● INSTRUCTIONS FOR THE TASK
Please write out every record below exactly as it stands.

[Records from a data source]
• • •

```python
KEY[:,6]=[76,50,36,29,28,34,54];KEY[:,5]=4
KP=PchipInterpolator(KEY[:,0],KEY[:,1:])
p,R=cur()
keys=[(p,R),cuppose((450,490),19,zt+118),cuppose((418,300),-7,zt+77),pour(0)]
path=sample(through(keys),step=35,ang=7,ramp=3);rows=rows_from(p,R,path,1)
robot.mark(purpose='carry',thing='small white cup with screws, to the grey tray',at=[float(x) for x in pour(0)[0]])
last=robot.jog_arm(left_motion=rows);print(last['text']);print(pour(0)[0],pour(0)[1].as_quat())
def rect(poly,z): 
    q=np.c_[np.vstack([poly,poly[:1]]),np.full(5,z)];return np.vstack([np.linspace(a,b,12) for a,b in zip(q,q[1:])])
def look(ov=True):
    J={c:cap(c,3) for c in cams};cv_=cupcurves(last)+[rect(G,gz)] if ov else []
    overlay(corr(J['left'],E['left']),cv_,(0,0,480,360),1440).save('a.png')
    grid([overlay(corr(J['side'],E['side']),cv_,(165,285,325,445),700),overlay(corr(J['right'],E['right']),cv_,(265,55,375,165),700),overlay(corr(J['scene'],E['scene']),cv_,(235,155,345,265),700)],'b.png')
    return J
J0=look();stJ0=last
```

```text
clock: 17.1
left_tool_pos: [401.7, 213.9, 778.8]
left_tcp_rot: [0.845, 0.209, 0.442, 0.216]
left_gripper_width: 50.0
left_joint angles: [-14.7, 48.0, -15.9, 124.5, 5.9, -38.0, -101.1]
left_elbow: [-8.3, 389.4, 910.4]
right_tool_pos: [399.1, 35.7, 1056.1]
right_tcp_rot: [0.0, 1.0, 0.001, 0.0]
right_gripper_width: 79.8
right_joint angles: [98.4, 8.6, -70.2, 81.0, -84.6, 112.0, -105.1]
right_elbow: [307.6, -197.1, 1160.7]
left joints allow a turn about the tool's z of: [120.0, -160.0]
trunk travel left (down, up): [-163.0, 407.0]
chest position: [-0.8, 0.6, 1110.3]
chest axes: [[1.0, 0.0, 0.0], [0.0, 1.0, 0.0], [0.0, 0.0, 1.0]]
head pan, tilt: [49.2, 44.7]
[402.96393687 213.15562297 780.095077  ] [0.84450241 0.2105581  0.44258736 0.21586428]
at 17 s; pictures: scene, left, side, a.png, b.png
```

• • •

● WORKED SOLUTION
```python
KEY[:,6]=[76,50,36,29,28,34,54];KEY[:,5]=4
KP=PchipInterpolator(KEY[:,0],KEY[:,1:])
p,R=cur()
keys=[(p,R),cuppose((450,490),19,zt+118),cuppose((418,300),-7,zt+77),pour(0)]
path=sample(through(keys),step=35,ang=7,ramp=3);rows=rows_from(p,R,path,1)
robot.mark(purpose='carry',thing='small white cup with screws, to the grey tray',at=[float(x) for x in pour(0)[0]])
last=robot.jog_arm(left_motion=rows);print(last['text']);print(pour(0)[0],pour(0)[1].as_quat())
def rect(poly,z): 
    q=np.c_[np.vstack([poly,poly[:1]]),np.full(5,z)];return np.vstack([np.linspace(a,b,12) for a,b in zip(q,q[1:])])
def look(ov=True):
    J={c:cap(c,3) for c in cams};cv_=cupcurves(last)+[rect(G,gz)] if ov else []
    overlay(corr(J['left'],E['left']),cv_,(0,0,480,360),1440).save('a.png')
    grid([overlay(corr(J['side'],E['side']),cv_,(165,285,325,445),700),overlay(corr(J['right'],E['right']),cv_,(265,55,375,165),700),overlay(corr(J['scene'],E['scene']),cv_,(235,155,345,265),700)],'b.png')
    return J
J0=look();stJ0=last
```

```text
clock: 17.1
left_tool_pos: [401.7, 213.9, 778.8]
left_tcp_rot: [0.845, 0.209, 0.442, 0.216]
left_gripper_width: 50.0
left_joint angles: [-14.7, 48.0, -15.9, 124.5, 5.9, -38.0, -101.1]
left_elbow: [-8.3, 389.4, 910.4]
right_tool_pos: [399.1, 35.7, 1056.1]
right_tcp_rot: [0.0, 1.0, 0.001, 0.0]
right_gripper_width: 79.8
right_joint angles: [98.4, 8.6, -70.2, 81.0, -84.6, 112.0, -105.1]
right_elbow: [307.6, -197.1, 1160.7]
left joints allow a turn about the tool's z of: [120.0, -160.0]
trunk travel left (down, up): [-163.0, 407.0]
chest position: [-0.8, 0.6, 1110.3]
chest axes: [[1.0, 0.0, 0.0], [0.0, 1.0, 0.0], [0.0, 0.0, 1.0]]
head pan, tilt: [49.2, 44.7]
[402.96393687 213.15562297 780.095077  ] [0.84450241 0.2105581  0.44258736 0.21586428]
at 17 s; pictures: scene, left, side, a.png, b.png
```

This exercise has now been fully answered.